[ih] Loss as a congestion signal [internet-history Digest, Vol 84, Issue 4]
Noel Chiappa
jnc at mercury.lcs.mit.edu
Wed May 21 13:44:56 PDT 2014
> From: Brian E Carpenter <brian.e.carpenter at gmail.com>
> it's surely the case that actual bit destruction causing non-congestive
> packet loss was a much bigger worry in the 1970s than it was ten years
> later?
I don't recall us worrying about damaged packets, to be honest. If they
happened, they were re-transmitted, and you just didn't notice.
The one exception I can remember is when a _particular packet_ could not be
sent along the CHAOSNET (think Ethernet, but over heavy CATV cable) at MIT.

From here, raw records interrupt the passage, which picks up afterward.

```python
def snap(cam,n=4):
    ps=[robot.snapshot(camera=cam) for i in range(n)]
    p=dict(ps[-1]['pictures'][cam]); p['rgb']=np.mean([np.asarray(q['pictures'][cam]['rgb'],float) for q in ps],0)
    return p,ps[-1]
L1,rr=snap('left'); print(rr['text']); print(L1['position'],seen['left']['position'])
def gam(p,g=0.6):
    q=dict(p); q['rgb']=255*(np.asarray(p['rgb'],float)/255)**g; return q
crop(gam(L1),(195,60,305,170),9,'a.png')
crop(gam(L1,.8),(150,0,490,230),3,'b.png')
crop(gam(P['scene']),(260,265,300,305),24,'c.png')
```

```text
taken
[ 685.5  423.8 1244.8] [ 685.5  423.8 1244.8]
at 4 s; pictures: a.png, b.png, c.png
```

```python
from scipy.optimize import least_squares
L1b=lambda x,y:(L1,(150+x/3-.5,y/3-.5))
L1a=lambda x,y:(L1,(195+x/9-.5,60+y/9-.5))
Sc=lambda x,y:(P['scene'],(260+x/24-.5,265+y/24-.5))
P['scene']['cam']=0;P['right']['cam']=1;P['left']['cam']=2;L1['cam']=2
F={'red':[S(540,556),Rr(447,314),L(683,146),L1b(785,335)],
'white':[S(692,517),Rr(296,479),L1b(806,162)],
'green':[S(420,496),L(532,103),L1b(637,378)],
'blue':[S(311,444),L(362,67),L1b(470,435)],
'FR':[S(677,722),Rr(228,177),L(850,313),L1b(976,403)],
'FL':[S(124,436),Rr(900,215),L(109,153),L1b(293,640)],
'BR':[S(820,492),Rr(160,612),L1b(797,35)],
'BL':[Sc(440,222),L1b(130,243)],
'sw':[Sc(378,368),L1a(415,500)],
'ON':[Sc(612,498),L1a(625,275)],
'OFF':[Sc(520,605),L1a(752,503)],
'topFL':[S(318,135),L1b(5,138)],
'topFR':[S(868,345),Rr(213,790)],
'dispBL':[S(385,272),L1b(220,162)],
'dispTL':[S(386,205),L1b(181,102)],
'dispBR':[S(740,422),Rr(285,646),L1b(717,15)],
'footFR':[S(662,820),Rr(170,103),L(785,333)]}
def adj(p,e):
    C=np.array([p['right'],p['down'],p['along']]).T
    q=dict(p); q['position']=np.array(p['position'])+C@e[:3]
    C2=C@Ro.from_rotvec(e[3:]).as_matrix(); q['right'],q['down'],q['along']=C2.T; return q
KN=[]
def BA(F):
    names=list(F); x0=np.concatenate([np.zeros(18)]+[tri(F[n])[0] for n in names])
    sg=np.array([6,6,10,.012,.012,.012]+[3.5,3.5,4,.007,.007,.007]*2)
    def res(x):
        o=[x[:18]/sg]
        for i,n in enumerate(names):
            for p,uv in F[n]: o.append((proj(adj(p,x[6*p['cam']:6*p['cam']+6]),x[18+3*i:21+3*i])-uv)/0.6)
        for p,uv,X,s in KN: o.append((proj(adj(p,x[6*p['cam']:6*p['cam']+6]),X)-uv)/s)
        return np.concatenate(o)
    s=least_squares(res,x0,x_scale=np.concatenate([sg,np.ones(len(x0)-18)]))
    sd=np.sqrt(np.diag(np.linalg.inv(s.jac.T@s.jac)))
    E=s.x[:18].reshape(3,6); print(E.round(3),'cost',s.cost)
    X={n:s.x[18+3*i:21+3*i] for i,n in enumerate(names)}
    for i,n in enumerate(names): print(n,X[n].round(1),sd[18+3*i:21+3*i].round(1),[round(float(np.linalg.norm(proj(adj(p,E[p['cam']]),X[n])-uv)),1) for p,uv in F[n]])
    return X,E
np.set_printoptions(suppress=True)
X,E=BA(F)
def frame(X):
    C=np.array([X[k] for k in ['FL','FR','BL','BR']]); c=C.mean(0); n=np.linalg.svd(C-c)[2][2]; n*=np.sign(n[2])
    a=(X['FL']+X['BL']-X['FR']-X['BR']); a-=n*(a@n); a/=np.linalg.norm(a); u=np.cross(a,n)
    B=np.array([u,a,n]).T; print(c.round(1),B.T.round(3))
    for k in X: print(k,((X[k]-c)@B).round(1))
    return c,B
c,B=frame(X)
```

Every time the source tried to send it, it got damaged. We only noticed
because the email queue (it was from a piece of email) to that machine got
wedged! :-)
Other than that, errors were rare enough, even back then, that they just
weren't an issue.
> when actual packet loss became a significant factor with the rise of
> wireless networks some years ago, it proved that treating it mainly as a
> congestion signal was (and is) problematic. If you have a path that
> includes both loss-prone and congestion-prone segments, TCP doesn't work
> so well.
Which is a good part of why I lament the loss of SQ!
The commonly-heard reason for getting rid of it ('It increases congestion')
doesn't make sense to me, because unless something's unusual about the path
(and return path) between the source and the congestion point, that section of
the path is by definition un-congested (since the user's packet made it to the
congestion point OK). Maybe I'm missing something?
And there are several good reasons to like SQ: First, and quite importantly,
as you point out, it's an un-ambiguous congestion signal.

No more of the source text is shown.